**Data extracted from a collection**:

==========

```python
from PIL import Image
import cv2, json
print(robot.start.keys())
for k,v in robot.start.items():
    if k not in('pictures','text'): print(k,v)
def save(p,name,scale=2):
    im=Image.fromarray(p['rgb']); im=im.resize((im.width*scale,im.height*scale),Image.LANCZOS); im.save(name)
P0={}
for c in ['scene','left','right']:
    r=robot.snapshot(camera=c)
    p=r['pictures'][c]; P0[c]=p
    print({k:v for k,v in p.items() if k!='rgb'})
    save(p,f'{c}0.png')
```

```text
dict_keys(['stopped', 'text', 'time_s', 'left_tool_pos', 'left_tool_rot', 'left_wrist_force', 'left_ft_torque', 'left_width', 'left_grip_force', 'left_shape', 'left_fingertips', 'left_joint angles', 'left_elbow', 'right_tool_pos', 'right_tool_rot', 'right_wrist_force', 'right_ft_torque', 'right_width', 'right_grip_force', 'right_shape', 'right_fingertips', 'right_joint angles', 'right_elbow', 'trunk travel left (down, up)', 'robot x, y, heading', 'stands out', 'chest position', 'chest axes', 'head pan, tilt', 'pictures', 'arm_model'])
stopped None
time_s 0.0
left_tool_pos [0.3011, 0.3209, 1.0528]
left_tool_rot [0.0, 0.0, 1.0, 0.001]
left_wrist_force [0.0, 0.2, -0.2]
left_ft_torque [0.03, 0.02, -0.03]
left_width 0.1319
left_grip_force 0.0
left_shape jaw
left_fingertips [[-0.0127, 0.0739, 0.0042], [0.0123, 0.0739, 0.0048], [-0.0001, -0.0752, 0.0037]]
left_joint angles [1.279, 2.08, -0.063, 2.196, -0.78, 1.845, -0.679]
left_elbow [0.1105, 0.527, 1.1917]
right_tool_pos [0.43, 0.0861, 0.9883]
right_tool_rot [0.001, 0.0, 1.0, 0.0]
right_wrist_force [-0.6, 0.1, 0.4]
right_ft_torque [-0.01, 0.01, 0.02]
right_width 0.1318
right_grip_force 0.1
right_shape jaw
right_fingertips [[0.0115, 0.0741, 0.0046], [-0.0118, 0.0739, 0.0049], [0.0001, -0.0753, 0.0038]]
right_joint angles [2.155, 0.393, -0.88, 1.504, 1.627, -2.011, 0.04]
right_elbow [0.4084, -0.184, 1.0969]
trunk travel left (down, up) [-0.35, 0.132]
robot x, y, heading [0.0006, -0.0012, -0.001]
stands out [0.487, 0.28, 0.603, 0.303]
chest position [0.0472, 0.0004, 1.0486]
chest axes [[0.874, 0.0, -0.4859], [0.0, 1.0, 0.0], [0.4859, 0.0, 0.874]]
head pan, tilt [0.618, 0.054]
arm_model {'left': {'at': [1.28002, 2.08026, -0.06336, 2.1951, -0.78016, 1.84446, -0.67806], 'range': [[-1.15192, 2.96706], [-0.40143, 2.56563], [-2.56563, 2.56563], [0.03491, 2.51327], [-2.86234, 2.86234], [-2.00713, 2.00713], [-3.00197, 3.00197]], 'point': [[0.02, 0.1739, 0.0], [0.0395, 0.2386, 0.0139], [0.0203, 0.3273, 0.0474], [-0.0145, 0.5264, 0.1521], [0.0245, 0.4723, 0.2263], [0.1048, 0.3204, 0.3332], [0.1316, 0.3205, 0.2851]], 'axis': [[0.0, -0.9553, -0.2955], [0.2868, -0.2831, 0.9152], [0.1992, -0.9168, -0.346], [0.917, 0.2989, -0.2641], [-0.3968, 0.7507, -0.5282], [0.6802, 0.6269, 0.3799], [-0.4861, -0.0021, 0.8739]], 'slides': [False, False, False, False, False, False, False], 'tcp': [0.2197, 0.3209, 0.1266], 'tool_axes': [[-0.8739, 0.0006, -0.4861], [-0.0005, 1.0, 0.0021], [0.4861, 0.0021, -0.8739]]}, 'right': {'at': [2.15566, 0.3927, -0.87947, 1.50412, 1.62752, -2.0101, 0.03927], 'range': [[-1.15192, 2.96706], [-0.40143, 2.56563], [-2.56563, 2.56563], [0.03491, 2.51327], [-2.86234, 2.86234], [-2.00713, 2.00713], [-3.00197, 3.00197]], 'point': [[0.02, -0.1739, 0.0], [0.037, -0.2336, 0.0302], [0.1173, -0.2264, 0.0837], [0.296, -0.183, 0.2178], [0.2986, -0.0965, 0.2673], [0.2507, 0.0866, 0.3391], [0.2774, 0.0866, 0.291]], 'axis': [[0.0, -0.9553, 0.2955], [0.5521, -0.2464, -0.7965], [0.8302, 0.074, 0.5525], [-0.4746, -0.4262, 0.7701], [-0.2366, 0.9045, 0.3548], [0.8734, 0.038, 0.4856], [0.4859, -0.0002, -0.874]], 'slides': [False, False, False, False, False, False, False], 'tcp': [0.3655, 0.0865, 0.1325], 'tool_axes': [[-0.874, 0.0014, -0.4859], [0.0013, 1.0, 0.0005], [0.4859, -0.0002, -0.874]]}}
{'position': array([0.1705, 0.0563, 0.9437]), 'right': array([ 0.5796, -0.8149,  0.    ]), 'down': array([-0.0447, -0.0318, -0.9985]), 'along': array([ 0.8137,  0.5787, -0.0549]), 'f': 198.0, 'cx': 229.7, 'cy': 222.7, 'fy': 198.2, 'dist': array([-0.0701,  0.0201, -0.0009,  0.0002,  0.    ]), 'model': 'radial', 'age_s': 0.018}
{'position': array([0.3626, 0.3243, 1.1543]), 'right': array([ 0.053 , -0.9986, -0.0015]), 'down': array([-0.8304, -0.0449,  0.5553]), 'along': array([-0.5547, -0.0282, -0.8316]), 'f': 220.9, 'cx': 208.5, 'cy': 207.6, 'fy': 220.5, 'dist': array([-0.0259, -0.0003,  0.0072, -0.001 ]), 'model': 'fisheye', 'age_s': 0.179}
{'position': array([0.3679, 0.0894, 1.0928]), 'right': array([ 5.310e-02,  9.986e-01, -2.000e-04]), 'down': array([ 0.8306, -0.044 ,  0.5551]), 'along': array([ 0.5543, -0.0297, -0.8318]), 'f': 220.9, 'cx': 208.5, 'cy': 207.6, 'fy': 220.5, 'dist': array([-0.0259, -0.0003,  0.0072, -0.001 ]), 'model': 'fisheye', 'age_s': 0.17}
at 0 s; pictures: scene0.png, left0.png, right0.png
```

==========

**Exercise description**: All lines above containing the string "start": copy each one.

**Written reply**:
print(robot.start.keys())
for k,v in robot.start.items():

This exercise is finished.